United States District Court, C.D. Illinois, Peoria Division

June 6, 2019

TIMOTHY B. FREDRICKSON, Petitioner,
v.
DUSTY TERRILL, Sheriff, Respondent.

          ORDER AND OPINION

          SUE E. MYERSCOUGH, UNITED STATES DISTRICT JUDGE

         This matter is before the Court on Petitioner Timothy B. Fredrickson's Petition for Writ of Habeas Corpus Pursuant to 28 U.S.C. § 2241 (Doc. 1). Fredrickson is currently in federal pretrial detention at the Mercer County Jail, in Aledo, Illinois. This matter is now before the Court for preliminary review of the § 2241 petition pursuant to 28 U.S.C. § 2243 and Rule 1(b) and Rule 4 of the Rules Governing Section 2254 Proceedings for the United States District Courts. For the reasons set forth below, Petitioner's § 2241 Petition (Doc. 1) is SUMMARILY DISMISSED WITH PREJUDICE.

         The Court takes judicial notice that Fredrickson has a pending criminal case in the Central District of Illinois before Chief Judge Sara Darrow and is charged with sexual exploitation of a child in violation of 18 U.S.C. §§ 2251(a) and (e). United States v. Fredrickson, No. 4:17-cr-40032-SLD (C.D. Ill.) (hereinafter “Crim.”). He is currently in pretrial detention at the Mercer County Jail, with a trial date set for July 30, 2019.

         Fredrickson initially waived a preliminary hearing and consented to detention at a hearing on March 9, 2017. See Crim., March 9, 2017 Minute Entry. At Fredrickson's request, a bond hearing was held on December 19, 2017. Chief Judge Darrow denied bond. Crim., Hearing Transcript, d/e 30 at 5-6. After new counsel was appointed for Fredrickson, a Motion for Reconsideration of Detention Order was filed on January 23, 2018. Crim., d/e 29. The court held a hearing on this motion on February 14, 2018, and Chief Judge Darrow denied the Motion for Reconsideration. Crim., Hearing Transcript., d/e 39 at 44.

         On July 9, 2018, Fredrickson filed a pro se notice of appeal of the detention order. Crim., d/e 44. The Seventh Circuit dismissed the appeal as untimely, finding that a 14-day time limit applied and that Fredrickson had filed his appeal over four months late. Crim., d/e 58.

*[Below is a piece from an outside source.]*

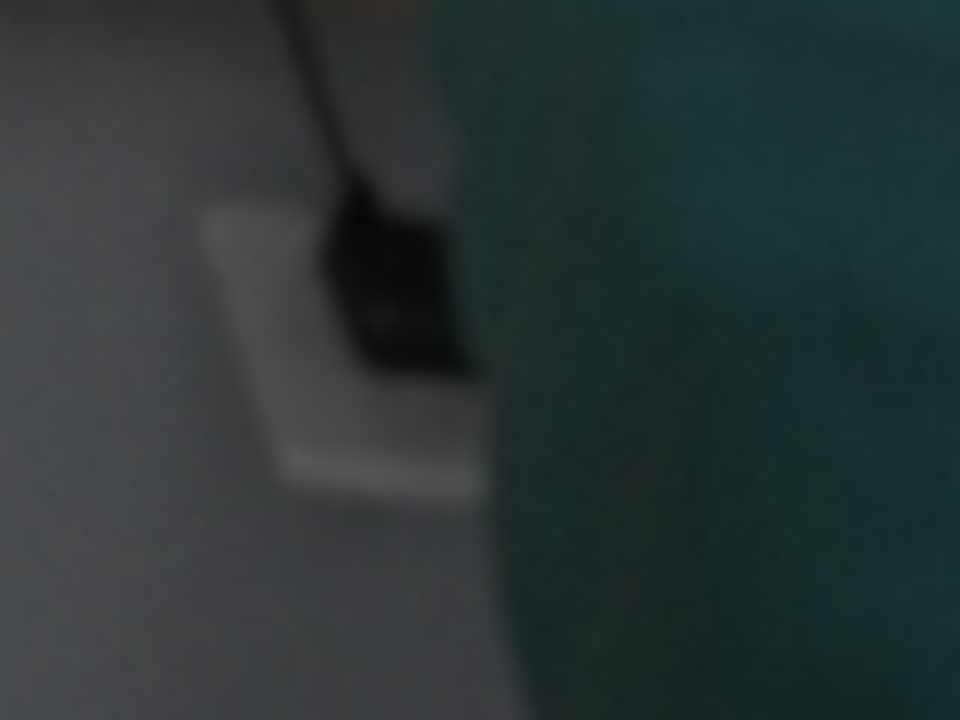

         On April 16, 2019, Fredrickson filed this pro se Petition for Habeas Corpus Pursuant to 28 U.S.C. § 2241 (Doc. 1). He argues that the Seventh Circuit should not have denied his appeal because there is no time limit to appeal bail, and that the Seventh Circuit failed to reach the merits on his claim and instead “sidestepped, ducked, and otherwise dodged” the issues. Fredrickson argues that he was prejudiced in both his bail hearings because the pretrial services report, on which the prosecution and Judge relied, was incorrect and he was unable to view it. Finally, he argues that he has been denied his Sixth Amendment right to counsel because his original counsel allowed his bail hearing to be delayed and failed to appeal the decision. Fredrickson requests that this Court release him on bond and require the Seventh Circuit to enter opinions.

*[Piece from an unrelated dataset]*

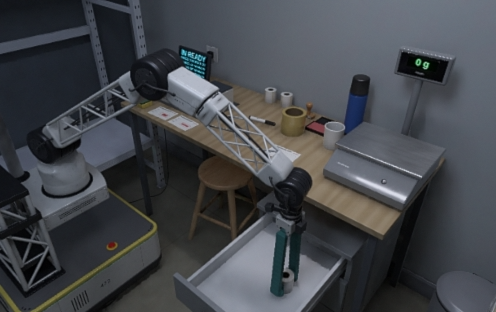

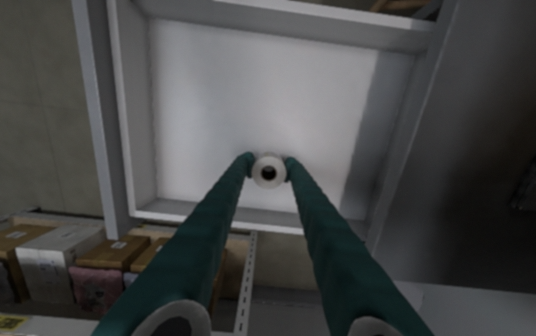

         However, neither of Fredrickson's requests for relief are available through a petition for habeas corpus. The Seventh Circuit has held that a federal pre-trial detainee's request for release can only be considered under the Bail Reform Act, and not under a § 2241 petition for habeas relief. United States v. Pipito, 861 F.2d 1006, 1009 (7th Cir. 1987); see also, Reese v. Warden Philadelphia FDC, 904 F.3d 244, 245 (3d Cir. 2018) (holding “federal defendants who seek pretrial release should do so through the means authorized by the Bail Reform Act, not through a separate § 2241 action”). This is because “[f]unneling requests for pretrial relief through the criminal action encourages an orderly, efficient resolution of the issues, maintains respect for the appellate process, and prevents duplication of judicial work and judge-shopping.” Reese, 904 F.3d at 247; Falcon v. U.S. Bureau of Prisons, 52 F.3d 137, 139 (7th Cir. 1995) (“It seems to us to go far afield to seek habeas corpus relief which could conceivably interfere with the trial judge's control of the criminal case pending before him.”). Accordingly, the Court will not entertain Fredrickson's request for release.

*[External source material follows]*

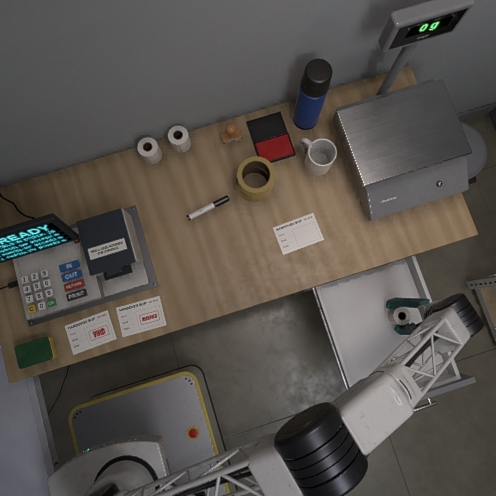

         Fredrickson's request that this Court order the Seventh Circuit to enter opinions is also not properly brought through a petition for habeas corpus. A petition for a writ of habeas corpus is the proper action “[i]f the prisoner is seeking what can fairly be described as a quantum change in the level of custody.” Graham v. Broglin, 922 F.2d 379, 381 (7th Cir. 1991). Whether the Seventh Circuit issues an opinion has no bearing on Fredrickson's custody. Moreover, this Court has no authority to order the Seventh Circuit to do anything.

         Accordingly, Petitioner Timothy B. Fredrickson's Petition for Writ of Habeas Corpus Pursuant to 28 U.S.C. § 2241 (Doc. 1) ...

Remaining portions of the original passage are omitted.